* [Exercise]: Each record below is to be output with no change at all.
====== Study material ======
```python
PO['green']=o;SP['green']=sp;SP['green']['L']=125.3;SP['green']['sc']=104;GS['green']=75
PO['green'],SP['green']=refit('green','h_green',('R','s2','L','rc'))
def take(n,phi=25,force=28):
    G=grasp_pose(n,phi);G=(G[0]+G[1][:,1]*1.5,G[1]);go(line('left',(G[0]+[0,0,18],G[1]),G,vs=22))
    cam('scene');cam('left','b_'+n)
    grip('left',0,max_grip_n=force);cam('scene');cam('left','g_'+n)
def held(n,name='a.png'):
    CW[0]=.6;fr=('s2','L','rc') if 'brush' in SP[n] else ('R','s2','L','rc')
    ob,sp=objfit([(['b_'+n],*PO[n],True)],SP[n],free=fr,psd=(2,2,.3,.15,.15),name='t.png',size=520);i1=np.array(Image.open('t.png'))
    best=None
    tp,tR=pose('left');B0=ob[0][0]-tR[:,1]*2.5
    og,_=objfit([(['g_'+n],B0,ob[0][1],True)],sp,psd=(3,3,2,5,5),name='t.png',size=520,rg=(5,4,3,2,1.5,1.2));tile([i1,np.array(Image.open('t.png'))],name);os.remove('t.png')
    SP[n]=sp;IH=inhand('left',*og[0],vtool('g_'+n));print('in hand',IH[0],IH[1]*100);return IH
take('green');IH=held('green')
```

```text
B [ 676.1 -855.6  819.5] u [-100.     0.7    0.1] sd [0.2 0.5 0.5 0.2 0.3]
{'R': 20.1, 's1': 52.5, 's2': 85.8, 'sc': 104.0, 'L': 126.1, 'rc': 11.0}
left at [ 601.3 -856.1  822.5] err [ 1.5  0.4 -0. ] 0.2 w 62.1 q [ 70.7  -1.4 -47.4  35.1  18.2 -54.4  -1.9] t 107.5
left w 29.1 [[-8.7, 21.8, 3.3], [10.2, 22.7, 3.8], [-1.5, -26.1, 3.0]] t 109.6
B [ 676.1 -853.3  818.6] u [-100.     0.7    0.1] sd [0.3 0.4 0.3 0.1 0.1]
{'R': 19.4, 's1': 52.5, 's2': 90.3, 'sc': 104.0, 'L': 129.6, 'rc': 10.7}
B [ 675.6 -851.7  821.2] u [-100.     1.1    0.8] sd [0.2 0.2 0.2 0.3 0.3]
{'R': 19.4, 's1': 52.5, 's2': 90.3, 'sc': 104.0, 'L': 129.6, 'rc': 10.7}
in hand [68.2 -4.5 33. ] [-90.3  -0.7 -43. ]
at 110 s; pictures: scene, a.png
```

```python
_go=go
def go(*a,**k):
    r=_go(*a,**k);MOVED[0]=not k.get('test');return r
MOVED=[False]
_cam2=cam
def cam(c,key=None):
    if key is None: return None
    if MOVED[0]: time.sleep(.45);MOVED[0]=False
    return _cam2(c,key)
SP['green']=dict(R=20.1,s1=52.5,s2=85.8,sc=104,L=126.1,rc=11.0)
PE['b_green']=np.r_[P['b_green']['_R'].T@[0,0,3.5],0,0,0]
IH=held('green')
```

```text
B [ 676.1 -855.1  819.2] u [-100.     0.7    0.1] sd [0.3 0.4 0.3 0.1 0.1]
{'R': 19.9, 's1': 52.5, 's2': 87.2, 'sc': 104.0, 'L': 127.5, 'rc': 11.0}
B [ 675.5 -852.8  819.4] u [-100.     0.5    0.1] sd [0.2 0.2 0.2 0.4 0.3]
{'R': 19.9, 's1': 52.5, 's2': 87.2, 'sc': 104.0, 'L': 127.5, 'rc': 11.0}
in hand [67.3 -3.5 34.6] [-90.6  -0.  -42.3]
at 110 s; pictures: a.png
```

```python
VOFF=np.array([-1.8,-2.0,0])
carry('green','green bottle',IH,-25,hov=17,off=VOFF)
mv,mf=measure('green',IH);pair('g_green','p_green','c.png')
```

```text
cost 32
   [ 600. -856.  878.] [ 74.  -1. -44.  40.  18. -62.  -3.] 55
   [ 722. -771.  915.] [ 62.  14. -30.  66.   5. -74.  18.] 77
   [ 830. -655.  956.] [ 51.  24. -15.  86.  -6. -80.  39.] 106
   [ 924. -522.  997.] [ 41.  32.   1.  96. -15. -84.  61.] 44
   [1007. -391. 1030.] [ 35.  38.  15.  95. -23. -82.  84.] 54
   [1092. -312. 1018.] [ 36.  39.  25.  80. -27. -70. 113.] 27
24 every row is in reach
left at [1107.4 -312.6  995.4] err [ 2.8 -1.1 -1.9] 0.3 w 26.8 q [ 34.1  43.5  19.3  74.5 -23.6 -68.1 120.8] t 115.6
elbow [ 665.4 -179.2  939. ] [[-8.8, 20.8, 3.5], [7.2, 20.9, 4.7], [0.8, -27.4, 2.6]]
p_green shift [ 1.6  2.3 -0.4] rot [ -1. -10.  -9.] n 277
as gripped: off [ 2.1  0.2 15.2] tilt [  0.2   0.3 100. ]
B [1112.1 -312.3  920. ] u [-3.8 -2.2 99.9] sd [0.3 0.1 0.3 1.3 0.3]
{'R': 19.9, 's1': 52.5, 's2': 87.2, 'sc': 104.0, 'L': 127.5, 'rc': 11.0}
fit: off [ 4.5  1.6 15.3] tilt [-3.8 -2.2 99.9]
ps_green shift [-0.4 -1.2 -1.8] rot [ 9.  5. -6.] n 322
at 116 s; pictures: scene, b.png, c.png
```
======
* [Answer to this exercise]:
```python
PO['green']=o;SP['green']=sp;SP['green']['L']=125.3;SP['green']['sc']=104;GS['green']=75
PO['green'],SP['green']=refit('green','h_green',('R','s2','L','rc'))
def take(n,phi=25,force=28):
    G=grasp_pose(n,phi);G=(G[0]+G[1][:,1]*1.5,G[1]);go(line('left',(G[0]+[0,0,18],G[1]),G,vs=22))
    cam('scene');cam('left','b_'+n)
    grip('left',0,max_grip_n=force);cam('scene');cam('left','g_'+n)
def held(n,name='a.png'):
    CW[0]=.6;fr=('s2','L','rc') if 'brush' in SP[n] else ('R','s2','L','rc')
    ob,sp=objfit([(['b_'+n],*PO[n],True)],SP[n],free=fr,psd=(2,2,.3,.15,.15),name='t.png',size=520);i1=np.array(Image.open('t.png'))
    best=None
    tp,tR=pose('left');B0=ob[0][0]-tR[:,1]*2.5
    og,_=objfit([(['g_'+n],B0,ob[0][1],True)],sp,psd=(3,3,2,5,5),name='t.png',size=520,rg=(5,4,3,2,1.5,1.2));tile([i1,np.array(Image.open('t.png'))],name);os.remove('t.png')
    SP[n]=sp;IH=inhand('left',*og[0],vtool('g_'+n));print('in hand',IH[0],IH[1]*100);return IH
take('green');IH=held('green')
```

```text
B [ 676.1 -855.6  819.5] u [-100.     0.7    0.1] sd [0.2 0.5 0.5 0.2 0.3]
{'R': 20.1, 's1': 52.5, 's2': 85.8, 'sc': 104.0, 'L': 126.1, 'rc': 11.0}
left at [ 601.3 -856.1  822.5] err [ 1.5  0.4 -0. ] 0.2 w 62.1 q [ 70.7  -1.4 -47.4  35.1  18.2 -54.4  -1.9] t 107.5
left w 29.1 [[-8.7, 21.8, 3.3], [10.2, 22.7, 3.8], [-1.5, -26.1, 3.0]] t 109.6
B [ 676.1 -853.3  818.6] u [-100.     0.7    0.1] sd [0.3 0.4 0.3 0.1 0.1]
{'R': 19.4, 's1': 52.5, 's2': 90.3, 'sc': 104.0, 'L': 129.6, 'rc': 10.7}
B [ 675.6 -851.7  821.2] u [-100.     1.1    0.8] sd [0.2 0.2 0.2 0.3 0.3]
{'R': 19.4, 's1': 52.5, 's2': 90.3, 'sc': 104.0, 'L': 129.6, 'rc': 10.7}
in hand [68.2 -4.5 33. ] [-90.3  -0.7 -43. ]
at 110 s; pictures: scene, a.png
```

```python
_go=go
def go(*a,**k):
    r=_go(*a,**k);MOVED[0]=not k.get('test');return r
MOVED=[False]
_cam2=cam
def cam(c,key=None):
    if key is None: return None
    if MOVED[0]: time.sleep(.45);MOVED[0]=False
    return _cam2(c,key)
SP['green']=dict(R=20.1,s1=52.5,s2=85.8,sc=104,L=126.1,rc=11.0)
PE['b_green']=np.r_[P['b_green']['_R'].T@[0,0,3.5],0,0,0]
IH=held('green')
```

```text
B [ 676.1 -855.1  819.2] u [-100.     0.7    0.1] sd [0.3 0.4 0.3 0.1 0.1]
{'R': 19.9, 's1': 52.5, 's2': 87.2, 'sc': 104.0, 'L': 127.5, 'rc': 11.0}
B [ 675.5 -852.8  819.4] u [-100.     0.5    0.1] sd [0.2 0.2 0.2 0.4 0.3]
{'R': 19.9, 's1': 52.5, 's2': 87.2, 'sc': 104.0, 'L': 127.5, 'rc': 11.0}
in hand [67.3 -3.5 34.6] [-90.6  -0.  -42.3]
at 110 s; pictures: a.png
```

```python
VOFF=np.array([-1.8,-2.0,0])
carry('green','green bottle',IH,-25,hov=17,off=VOFF)
mv,mf=measure('green',IH);pair('g_green','p_green','c.png')
```

```text
cost 32
   [ 600. -856.  878.] [ 74.  -1. -44.  40.  18. -62.  -3.] 55
   [ 722. -771.  915.] [ 62.  14. -30.  66.   5. -74.  18.] 77
   [ 830. -655.  956.] [ 51.  24. -15.  86.  -6. -80.  39.] 106
   [ 924. -522.  997.] [ 41.  32.   1.  96. -15. -84.  61.] 44
   [1007. -391. 1030.] [ 35.  38.  15.  95. -23. -82.  84.] 54
   [1092. -312. 1018.] [ 36.  39.  25.  80. -27. -70. 113.] 27
24 every row is in reach
left at [1107.4 -312.6  995.4] err [ 2.8 -1.1 -1.9] 0.3 w 26.8 q [ 34.1  43.5  19.3  74.5 -23.6 -68.1 120.8] t 115.6
elbow [ 665.4 -179.2  939. ] [[-8.8, 20.8, 3.5], [7.2, 20.9, 4.7], [0.8, -27.4, 2.6]]
p_green shift [ 1.6  2.3 -0.4] rot [ -1. -10.  -9.] n 277
as gripped: off [ 2.1  0.2 15.2] tilt [  0.2   0.3 100. ]
B [1112.1 -312.3  920. ] u [-3.8 -2.2 99.9] sd [0.3 0.1 0.3 1.3 0.3]
{'R': 19.9, 's1': 52.5, 's2': 87.2, 'sc': 104.0, 'L': 127.5, 'rc': 11.0}
fit: off [ 4.5  1.6 15.3] tilt [-3.8 -2.2 99.9]
ps_green shift [-0.4 -1.2 -1.8] rot [ 9.  5. -6.] n 322
at 116 s; pictures: scene, b.png, c.png
```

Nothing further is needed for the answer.